Frequently asked questions

Does Zoom work properly on Wayland without switching to X11?
Yes, modern Zoom versions support native Wayland, but screen sharing requires xdg-desktop-portal-gnome (GNOME) or xdg-desktop-portal-kde (KDE) to be installed. After installing the portal package, log out and back in.
Is there a supported Microsoft Teams desktop client for Linux?
Microsoft discontinued the official Teams Linux client in 2023. The recommended alternatives are Teams in a Chromium-based browser (full WebRTC support) or the community-maintained teams-for-linux Flatpak.
How do I stop my VPN from routing all traffic, keeping local services accessible?
Configure split tunneling in your WireGuard .conf by setting AllowedIPs to only your company's subnets rather than 0.0.0.0/0. For OpenVPN, ask your admin to push a split-tunnel configuration or remove redirect-gateway def1 from your profile.
Can I sync Google Calendar without giving GNOME my Google account password?
Yes. GNOME Online Accounts uses OAuth2, so you authenticate in a browser and a token is stored — your actual password is never saved locally.

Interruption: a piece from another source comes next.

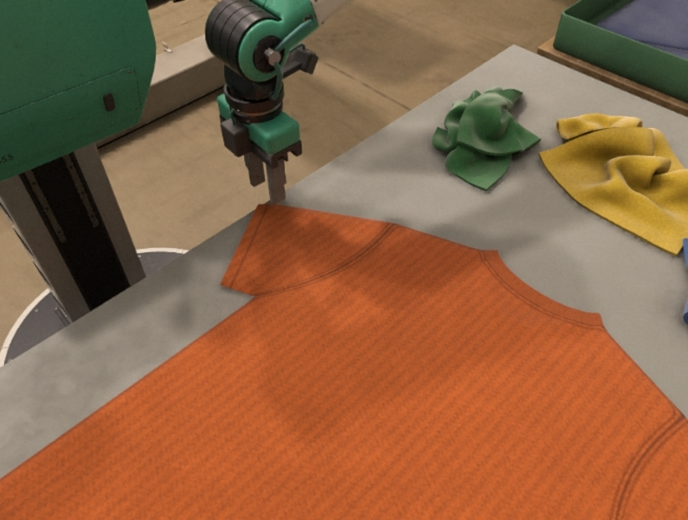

For Thunderbird, you will need to generate a Google app password only if your account has 2FA and you add it as a CalDAV account manually.
Is Bitwarden safe to use as a cloud password manager on Linux?
Bitwarden uses end-to-end encryption; your vault is encrypted locally before upload and Bitwarden's servers never see your master password. If you prefer full control, you can self-host the Vaultwarden server on your own infrastructure.